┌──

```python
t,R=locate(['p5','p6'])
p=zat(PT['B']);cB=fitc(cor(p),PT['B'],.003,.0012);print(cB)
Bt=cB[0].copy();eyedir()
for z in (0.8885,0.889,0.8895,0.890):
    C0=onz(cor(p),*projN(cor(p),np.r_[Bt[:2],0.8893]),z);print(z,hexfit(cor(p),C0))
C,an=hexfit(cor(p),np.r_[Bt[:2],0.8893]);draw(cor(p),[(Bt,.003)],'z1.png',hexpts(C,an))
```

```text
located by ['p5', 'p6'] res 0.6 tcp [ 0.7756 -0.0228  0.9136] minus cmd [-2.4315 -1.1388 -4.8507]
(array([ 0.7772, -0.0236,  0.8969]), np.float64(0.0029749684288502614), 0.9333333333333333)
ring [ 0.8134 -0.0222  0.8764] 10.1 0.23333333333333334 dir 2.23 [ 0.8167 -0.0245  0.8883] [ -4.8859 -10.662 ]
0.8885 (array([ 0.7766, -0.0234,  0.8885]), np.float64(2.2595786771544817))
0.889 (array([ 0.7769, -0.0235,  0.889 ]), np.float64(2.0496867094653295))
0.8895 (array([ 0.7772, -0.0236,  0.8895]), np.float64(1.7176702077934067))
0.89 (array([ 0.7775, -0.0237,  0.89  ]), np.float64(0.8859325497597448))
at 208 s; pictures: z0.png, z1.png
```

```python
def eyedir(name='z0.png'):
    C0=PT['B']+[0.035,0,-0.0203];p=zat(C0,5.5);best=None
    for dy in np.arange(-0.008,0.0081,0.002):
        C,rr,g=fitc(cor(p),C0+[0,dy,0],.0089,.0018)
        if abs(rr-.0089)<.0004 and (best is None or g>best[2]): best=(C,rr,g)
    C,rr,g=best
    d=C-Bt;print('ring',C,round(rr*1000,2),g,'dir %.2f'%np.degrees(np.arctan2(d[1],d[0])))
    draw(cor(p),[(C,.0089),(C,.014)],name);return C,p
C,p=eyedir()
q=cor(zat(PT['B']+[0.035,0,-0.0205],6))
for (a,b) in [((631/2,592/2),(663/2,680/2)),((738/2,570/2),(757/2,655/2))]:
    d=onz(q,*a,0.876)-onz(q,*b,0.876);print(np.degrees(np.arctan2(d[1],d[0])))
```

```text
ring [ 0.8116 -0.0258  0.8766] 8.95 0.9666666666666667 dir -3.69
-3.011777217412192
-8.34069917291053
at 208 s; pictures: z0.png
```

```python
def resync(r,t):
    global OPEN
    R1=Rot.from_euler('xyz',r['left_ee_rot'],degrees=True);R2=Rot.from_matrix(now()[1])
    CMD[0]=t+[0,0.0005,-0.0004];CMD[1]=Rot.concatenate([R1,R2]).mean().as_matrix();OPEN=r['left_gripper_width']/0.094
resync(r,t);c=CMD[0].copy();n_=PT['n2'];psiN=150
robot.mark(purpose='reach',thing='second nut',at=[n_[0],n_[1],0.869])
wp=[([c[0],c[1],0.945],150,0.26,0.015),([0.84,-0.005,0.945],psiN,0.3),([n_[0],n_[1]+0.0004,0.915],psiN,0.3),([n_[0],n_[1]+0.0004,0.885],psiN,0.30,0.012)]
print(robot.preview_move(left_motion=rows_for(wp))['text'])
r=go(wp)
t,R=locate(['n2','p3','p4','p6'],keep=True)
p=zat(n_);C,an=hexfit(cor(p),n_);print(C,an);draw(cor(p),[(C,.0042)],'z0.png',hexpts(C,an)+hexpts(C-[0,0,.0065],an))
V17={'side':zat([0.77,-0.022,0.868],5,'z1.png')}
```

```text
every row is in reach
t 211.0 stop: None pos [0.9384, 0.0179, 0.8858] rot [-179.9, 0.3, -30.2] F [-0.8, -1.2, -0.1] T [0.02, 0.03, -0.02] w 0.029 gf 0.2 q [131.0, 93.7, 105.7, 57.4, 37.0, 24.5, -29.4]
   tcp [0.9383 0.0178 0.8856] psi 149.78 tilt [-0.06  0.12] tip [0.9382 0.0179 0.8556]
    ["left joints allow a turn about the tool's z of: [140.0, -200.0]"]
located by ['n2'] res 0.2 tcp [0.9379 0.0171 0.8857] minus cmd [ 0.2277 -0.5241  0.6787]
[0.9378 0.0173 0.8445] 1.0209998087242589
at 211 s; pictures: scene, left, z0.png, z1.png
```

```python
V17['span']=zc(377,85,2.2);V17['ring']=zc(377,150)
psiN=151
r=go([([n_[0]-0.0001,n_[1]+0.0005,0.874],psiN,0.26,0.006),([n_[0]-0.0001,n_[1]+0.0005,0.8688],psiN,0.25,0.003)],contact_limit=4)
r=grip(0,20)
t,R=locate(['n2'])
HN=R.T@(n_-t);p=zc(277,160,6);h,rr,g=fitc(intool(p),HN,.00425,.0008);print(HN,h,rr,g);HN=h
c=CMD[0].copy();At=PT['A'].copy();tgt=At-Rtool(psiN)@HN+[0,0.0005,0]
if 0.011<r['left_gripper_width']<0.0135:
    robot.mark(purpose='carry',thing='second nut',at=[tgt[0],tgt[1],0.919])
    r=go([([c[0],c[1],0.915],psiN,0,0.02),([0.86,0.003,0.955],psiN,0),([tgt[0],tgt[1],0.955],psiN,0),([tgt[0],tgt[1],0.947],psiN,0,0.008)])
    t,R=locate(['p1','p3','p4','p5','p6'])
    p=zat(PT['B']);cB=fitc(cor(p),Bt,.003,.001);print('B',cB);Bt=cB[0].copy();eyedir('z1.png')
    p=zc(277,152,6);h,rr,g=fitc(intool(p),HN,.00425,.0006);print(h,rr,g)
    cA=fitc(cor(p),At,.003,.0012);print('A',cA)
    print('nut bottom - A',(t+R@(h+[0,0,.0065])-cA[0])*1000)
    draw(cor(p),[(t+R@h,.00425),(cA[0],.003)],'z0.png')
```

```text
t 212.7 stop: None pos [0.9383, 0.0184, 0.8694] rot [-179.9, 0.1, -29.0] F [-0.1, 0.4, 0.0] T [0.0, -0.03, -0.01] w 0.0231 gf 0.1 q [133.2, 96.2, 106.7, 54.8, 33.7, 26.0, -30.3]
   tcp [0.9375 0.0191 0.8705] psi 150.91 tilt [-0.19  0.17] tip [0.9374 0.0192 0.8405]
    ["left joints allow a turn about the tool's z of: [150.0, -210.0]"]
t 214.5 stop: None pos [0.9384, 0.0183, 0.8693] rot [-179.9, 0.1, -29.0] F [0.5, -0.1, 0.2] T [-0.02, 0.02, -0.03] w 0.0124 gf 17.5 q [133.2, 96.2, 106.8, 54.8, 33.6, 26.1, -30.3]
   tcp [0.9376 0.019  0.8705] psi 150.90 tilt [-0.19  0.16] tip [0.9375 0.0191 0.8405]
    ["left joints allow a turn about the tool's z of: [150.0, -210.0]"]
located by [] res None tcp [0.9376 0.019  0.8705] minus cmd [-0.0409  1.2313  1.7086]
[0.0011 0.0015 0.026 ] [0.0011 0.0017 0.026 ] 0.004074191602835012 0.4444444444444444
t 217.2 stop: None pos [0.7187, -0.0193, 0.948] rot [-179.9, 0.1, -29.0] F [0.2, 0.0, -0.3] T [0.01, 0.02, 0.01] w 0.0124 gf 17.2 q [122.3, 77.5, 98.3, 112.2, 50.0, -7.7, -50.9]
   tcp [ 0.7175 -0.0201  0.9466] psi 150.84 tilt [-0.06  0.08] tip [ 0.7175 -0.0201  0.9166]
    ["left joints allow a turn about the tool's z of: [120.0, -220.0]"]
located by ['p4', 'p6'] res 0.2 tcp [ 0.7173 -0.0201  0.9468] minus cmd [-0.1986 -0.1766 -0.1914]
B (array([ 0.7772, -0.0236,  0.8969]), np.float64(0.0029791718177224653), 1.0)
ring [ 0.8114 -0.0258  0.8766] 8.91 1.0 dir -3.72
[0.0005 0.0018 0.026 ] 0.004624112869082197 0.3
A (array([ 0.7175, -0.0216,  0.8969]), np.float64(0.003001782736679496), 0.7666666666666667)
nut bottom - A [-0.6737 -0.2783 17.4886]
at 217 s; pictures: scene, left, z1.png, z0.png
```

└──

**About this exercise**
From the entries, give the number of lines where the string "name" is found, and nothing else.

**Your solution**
2